Getting the vote to the ballot took an unlikely synchronization of political fortune and Newsom’s own missteps. Last year, a judge gave the recall campaign an additional four months to collect signatures, citing the difficulties in distributing petitions during the pandemic. Later that day, Newsom dined at the upscale French Laundry restaurant in Napa Valley, ignoring his own guidance to avoid gatherings as the spread of the coronavirus picked up.

The dinner became the enduring symbol of the recall campaign and fodder for the most convincing attack against the governor: that he failed to practice what he preached.

Instead of waiting for the 2022 gubernatorial election, thousands of the governor’s detractors signed petitions to put Newsom’s fate on the ballot this year.

The resurgence of the virus also allowed Newsom to draw his clearest contrast between the candidates hoping to replace him, most notably conservative radio talk show host Larry Elder, who conceded the race late Tuesday local time.
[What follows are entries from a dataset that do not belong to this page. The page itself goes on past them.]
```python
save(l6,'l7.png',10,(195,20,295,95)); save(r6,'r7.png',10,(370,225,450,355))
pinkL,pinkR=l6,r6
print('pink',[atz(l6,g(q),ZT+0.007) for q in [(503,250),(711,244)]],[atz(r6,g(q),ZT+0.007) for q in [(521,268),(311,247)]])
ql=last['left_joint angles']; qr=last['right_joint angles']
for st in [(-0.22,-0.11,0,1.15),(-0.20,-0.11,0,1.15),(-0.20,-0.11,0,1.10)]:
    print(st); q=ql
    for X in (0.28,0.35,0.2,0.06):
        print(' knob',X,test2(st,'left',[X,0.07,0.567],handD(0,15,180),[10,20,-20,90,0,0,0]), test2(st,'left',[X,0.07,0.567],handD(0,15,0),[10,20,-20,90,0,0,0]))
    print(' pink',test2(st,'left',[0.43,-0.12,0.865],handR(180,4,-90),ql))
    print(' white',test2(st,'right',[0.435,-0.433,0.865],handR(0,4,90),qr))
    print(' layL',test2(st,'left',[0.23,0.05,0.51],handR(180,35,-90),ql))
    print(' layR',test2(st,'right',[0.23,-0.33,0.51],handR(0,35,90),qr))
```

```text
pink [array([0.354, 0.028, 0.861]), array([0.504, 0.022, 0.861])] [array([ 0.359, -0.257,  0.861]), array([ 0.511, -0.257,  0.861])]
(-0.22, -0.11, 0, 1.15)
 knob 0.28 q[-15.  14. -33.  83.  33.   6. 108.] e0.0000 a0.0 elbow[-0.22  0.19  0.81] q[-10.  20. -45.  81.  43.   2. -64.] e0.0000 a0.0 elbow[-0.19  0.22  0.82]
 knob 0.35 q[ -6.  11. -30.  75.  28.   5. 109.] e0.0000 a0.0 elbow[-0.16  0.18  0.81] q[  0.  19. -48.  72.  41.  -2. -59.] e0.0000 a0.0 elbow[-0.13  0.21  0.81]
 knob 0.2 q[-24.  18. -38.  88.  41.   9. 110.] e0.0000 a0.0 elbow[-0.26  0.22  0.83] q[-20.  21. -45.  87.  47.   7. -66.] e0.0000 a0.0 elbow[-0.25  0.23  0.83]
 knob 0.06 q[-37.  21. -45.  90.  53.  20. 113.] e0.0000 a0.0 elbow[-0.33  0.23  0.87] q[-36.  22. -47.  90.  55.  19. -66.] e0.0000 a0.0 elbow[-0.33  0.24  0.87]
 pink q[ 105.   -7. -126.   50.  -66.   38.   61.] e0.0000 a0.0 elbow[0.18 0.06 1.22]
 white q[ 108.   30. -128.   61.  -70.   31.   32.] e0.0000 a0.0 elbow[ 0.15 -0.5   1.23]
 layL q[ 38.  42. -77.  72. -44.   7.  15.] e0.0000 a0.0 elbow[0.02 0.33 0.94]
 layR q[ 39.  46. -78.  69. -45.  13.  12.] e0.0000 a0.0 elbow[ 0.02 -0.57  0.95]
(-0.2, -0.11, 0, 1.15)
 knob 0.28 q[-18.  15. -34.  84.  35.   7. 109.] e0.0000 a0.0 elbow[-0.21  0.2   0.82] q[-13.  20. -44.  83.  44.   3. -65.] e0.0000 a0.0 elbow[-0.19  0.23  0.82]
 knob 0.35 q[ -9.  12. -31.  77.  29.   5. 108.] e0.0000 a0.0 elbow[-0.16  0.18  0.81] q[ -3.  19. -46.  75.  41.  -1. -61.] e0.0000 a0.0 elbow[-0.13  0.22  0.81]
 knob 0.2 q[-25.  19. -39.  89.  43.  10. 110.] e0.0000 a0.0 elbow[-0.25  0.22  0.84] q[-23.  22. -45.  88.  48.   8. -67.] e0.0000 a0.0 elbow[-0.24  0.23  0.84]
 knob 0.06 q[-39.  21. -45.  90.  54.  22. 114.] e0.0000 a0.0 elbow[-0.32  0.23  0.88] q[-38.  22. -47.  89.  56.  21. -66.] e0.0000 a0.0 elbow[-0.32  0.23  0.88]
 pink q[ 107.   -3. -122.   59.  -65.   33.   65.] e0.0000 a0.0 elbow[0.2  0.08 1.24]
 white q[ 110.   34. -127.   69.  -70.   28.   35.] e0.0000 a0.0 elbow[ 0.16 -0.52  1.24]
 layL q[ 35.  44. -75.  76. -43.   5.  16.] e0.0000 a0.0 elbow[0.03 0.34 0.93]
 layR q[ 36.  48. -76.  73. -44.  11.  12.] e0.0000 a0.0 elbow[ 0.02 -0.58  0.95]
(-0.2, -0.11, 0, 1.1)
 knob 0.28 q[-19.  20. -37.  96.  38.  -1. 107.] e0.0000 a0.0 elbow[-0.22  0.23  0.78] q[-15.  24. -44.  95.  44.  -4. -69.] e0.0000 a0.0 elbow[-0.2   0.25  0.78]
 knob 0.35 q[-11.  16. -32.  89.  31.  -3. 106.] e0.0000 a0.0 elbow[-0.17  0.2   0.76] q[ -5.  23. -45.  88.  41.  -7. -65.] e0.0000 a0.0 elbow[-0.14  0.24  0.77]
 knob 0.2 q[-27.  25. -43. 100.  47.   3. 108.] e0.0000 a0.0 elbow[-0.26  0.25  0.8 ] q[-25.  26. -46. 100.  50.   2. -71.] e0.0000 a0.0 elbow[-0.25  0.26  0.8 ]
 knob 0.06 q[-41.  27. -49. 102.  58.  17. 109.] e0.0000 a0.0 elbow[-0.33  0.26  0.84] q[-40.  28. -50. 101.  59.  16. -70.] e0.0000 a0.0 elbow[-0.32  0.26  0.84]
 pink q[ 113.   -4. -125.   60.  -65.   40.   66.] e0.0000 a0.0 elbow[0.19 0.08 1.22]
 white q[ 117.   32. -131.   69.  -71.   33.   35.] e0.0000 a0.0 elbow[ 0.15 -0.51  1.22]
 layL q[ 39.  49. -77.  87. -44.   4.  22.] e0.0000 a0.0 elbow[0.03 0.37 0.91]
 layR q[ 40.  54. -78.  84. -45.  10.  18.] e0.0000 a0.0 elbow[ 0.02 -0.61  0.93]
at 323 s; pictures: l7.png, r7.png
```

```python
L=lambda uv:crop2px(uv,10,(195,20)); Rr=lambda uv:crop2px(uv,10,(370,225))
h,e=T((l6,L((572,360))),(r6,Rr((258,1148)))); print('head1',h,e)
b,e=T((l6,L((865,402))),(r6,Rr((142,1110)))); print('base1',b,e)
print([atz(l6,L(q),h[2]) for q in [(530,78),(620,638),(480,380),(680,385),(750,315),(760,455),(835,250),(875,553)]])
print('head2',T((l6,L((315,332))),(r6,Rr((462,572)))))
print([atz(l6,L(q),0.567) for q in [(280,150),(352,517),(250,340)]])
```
Ultimately, the vote wasn’t so much an endorsement of Newsom but a rejection of Elder. Understandably, a rather progressive state preferred to keep a hypocritical liberal Democrat rather than be governed by a pro-Trump, conspiracy theorist.

Newsom announced in late July vaccine mandates for California state employees, health care workers and school staff, along with a mask requirement for school children — orders that Elder promised to revoke on day one if elected.

But Elder’s emergence as the clear favorite on the ballot’s second question — who should replace Newsom if he’s recalled? — allowed the governor to turn the race from a referendum into a choice. The governor spent the final days of the campaign slamming Elder’s conservative positions on climate policy, abortion and minimum wage.

Elder has been a vocal supporter of former President Trump and, in response, Democrats linked the recall effort to Trumpism and to the national Republican agenda on issues like reproductive rights and voting access.

Elder, like the former president, has claimed, without any evidence, that Trump lost last year’s election to election fraud. “There are all sort of reasons the 2020 election, in my opinion, was full of shenanigans,” Elder said earlier this month. “And my fear is they’re going to try that in this election in the recall.”

Whether allowing a tiny minority of citizens to force a recall of a governor or other elected officials is a good idea is debatable. But California’s system, wherein a recalled politician is replaced by the plurality winner, regardless of how few votes they received, is nuts. They should certainly reform it if they want to keep it.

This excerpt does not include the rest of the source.